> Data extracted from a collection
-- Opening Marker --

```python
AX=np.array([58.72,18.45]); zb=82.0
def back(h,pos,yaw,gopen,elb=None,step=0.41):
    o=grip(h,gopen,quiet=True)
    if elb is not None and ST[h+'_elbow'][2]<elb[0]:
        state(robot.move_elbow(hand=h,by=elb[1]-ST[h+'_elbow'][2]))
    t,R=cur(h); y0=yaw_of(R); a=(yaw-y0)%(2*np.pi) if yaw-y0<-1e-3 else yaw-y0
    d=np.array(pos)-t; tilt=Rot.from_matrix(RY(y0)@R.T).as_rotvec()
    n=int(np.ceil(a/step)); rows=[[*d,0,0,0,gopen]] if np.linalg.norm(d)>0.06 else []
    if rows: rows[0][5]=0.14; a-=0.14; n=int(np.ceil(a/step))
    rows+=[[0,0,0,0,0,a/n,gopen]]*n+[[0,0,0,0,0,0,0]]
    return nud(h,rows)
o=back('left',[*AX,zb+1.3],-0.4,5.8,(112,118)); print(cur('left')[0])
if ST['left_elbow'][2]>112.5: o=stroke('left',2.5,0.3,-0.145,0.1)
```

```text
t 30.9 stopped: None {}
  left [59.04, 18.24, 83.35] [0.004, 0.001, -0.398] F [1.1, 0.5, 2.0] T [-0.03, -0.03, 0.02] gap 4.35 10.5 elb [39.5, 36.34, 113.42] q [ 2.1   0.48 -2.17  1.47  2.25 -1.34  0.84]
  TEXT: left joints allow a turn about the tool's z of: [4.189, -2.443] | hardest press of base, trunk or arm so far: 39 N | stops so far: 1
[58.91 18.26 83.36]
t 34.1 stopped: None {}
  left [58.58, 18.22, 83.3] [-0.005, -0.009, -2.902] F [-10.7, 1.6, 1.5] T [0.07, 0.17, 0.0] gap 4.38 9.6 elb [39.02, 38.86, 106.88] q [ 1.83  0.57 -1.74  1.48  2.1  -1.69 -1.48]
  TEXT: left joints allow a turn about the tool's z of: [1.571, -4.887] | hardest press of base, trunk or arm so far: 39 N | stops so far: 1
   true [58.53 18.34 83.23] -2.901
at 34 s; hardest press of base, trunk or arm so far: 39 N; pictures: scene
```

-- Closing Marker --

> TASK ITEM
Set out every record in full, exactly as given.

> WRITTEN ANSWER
```python
AX=np.array([58.72,18.45]); zb=82.0
def back(h,pos,yaw,gopen,elb=None,step=0.41):
    o=grip(h,gopen,quiet=True)
    if elb is not None and ST[h+'_elbow'][2]<elb[0]:
        state(robot.move_elbow(hand=h,by=elb[1]-ST[h+'_elbow'][2]))
    t,R=cur(h); y0=yaw_of(R); a=(yaw-y0)%(2*np.pi) if yaw-y0<-1e-3 else yaw-y0
    d=np.array(pos)-t; tilt=Rot.from_matrix(RY(y0)@R.T).as_rotvec()
    n=int(np.ceil(a/step)); rows=[[*d,0,0,0,gopen]] if np.linalg.norm(d)>0.06 else []
    if rows: rows[0][5]=0.14; a-=0.14; n=int(np.ceil(a/step))
    rows+=[[0,0,0,0,0,a/n,gopen]]*n+[[0,0,0,0,0,0,0]]
    return nud(h,rows)
o=back('left',[*AX,zb+1.3],-0.4,5.8,(112,118)); print(cur('left')[0])
if ST['left_elbow'][2]>112.5: o=stroke('left',2.5,0.3,-0.145,0.1)
```

```text
t 30.9 stopped: None {}
  left [59.04, 18.24, 83.35] [0.004, 0.001, -0.398] F [1.1, 0.5, 2.0] T [-0.03, -0.03, 0.02] gap 4.35 10.5 elb [39.5, 36.34, 113.42] q [ 2.1   0.48 -2.17  1.47  2.25 -1.34  0.84]
  TEXT: left joints allow a turn about the tool's z of: [4.189, -2.443] | hardest press of base, trunk or arm so far: 39 N | stops so far: 1
[58.91 18.26 83.36]
t 34.1 stopped: None {}
  left [58.58, 18.22, 83.3] [-0.005, -0.009, -2.902] F [-10.7, 1.6, 1.5] T [0.07, 0.17, 0.0] gap 4.38 9.6 elb [39.02, 38.86, 106.88] q [ 1.83  0.57 -1.74  1.48  2.1  -1.69 -1.48]
  TEXT: left joints allow a turn about the tool's z of: [1.571, -4.887] | hardest press of base, trunk or arm so far: 39 N | stops so far: 1
   true [58.53 18.34 83.23] -2.901
at 34 s; hardest press of base, trunk or arm so far: 39 N; pictures: scene
```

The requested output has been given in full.